La jalousie me dévorait. Ma véhémence l’effraya. Elle me regardait avec une stupéfaction qui me troubla au point que je n’entendis pas rentrer Dolorès. Il est vrai qu’elle rentra sans le plus léger frôlement, et qu’elle se tint près de la porte sans bouger. L’étonnement de Manoela achevait de m’irriter. Son innocence me faisait l’effet d’une immoralité incurable ; mais pourquoi la voulais-je morale, moi dont les désirs ne pouvaient être que coupables ? C’est apparemment que je n’espérais plus les vaincre, et que j’aurais voulu trouver en elle la force qui m’abandonnait.

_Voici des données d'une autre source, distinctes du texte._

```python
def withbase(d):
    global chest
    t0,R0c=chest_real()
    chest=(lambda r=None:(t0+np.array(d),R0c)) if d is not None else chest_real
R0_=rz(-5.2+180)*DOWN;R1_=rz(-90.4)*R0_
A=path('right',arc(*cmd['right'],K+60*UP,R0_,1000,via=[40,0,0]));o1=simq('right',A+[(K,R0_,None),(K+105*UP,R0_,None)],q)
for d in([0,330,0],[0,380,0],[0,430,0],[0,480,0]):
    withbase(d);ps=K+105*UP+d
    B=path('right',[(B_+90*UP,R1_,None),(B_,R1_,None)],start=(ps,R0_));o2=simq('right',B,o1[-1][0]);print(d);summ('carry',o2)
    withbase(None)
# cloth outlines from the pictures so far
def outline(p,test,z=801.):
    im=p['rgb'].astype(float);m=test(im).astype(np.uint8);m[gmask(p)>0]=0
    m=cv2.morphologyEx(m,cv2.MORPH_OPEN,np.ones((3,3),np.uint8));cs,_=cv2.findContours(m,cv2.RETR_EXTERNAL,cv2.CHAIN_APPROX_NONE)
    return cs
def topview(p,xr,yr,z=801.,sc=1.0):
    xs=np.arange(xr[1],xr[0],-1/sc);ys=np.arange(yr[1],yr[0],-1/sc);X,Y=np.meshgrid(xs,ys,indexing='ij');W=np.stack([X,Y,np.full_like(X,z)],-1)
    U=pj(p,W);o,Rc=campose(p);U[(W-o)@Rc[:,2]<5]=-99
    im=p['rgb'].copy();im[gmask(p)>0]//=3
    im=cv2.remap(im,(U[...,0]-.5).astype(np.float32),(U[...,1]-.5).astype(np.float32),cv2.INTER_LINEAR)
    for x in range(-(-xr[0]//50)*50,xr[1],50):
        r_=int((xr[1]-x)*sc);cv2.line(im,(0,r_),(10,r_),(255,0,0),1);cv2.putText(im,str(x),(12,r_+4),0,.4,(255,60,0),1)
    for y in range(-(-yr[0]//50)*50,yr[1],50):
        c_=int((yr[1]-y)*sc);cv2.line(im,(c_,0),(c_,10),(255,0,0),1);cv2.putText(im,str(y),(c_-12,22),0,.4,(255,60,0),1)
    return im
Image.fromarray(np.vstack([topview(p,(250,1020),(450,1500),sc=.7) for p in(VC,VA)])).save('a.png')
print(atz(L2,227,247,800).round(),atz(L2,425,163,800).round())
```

— Tenez, lui dis-je avec dépit, il vous manque l’instinct du respect de soi-même. M. Brudnel n’abusera pas de cette infirmité, mais qu’il n’espère pas vous marier avec un homme qui aura la notion de ce qui vous manque ! Que vous importe après tout ? Vous rencontrerez facilement un nécessiteux sans délicatesse, qui se trouvera heureux de toucher une belle dot et de posséder une jolie femme.